I spin toward where he stands in the doorway, looking like a demented avenging angel ready to take on the world for me. Broken pieces of plates and an overturned tray lay at his feet. Or claws. Whatever he calls them. Two oranges roll toward me, lonely pops of brightness amid the grey walls and dark furniture. “Come away from the window,” he demands.

“I…I was just looking.” I don’t ask if I’m a prisoner. I hadn’t felt that way with the open door, but now? He’s making me feel trapped. Claustrophobia hasn’t been a thing before, yet the illusion of the walls closing in has me wanting to escape.
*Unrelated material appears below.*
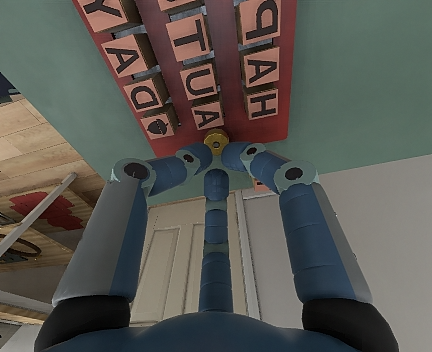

Shadows crowd around us—the same darkness that circled me at the haunted house. I breathe in, counting as I do so my anxiety can’t escalate to a full-blown panic attack. I’ve coaxed patients through those horrible episodes. Focus on the breathing.

Jace crosses the room in a rush to shut the window. He puts himself between me and the glass. “It’s not safe.” He closes the glass with a loud bang.

Anger floods through my every sense, pushing the anxiety to the side for the moment.

“Not safe?” I repeat. “Being in a realm of gargoyles and whatever’s over the wall to make the skies look like blood? That’s not safe.”

The shadows fade a bit, and his nostrils flare as though he’s scenting the air. “I didn’t mean to scare you,” he says.

A sudden thought hits me. “Are you sniffing me?”

His wings slump, and he pushes a hand to sweep a fallen lock of hair off his ridged and horned forehead. “Uh, yeah. It’s not as creepy as it sounds. It’s a gargoyle thing.”

“We’ll need to discuss a list of ‘gargoyle things’ if we’re going to be spending time together. Starting with why you don’t want me looking out the window.”

“I thought you would fall or…”

I don’t let him get away with leaving that sentence unfinished. “Or?”

“Jump.”

Why in the world would he think I’m ready to freefall three stories to the ground below? Or worse, plummet into that weird river? The fall would kill me.

As I study his stricken expression, the realization skitters along my spine. His wide eyes and tense posture scream at me to pay attention to the emotions thrumming beneath his words.

“Who’d you lose?” I soften my voice, hoping it might ease the blow that’s sure to come with the question, but I need to know if he’s going to flip out anytime I’m near a window.

He stiffens, his tail curling at his feet as though throwing a physical shield between us.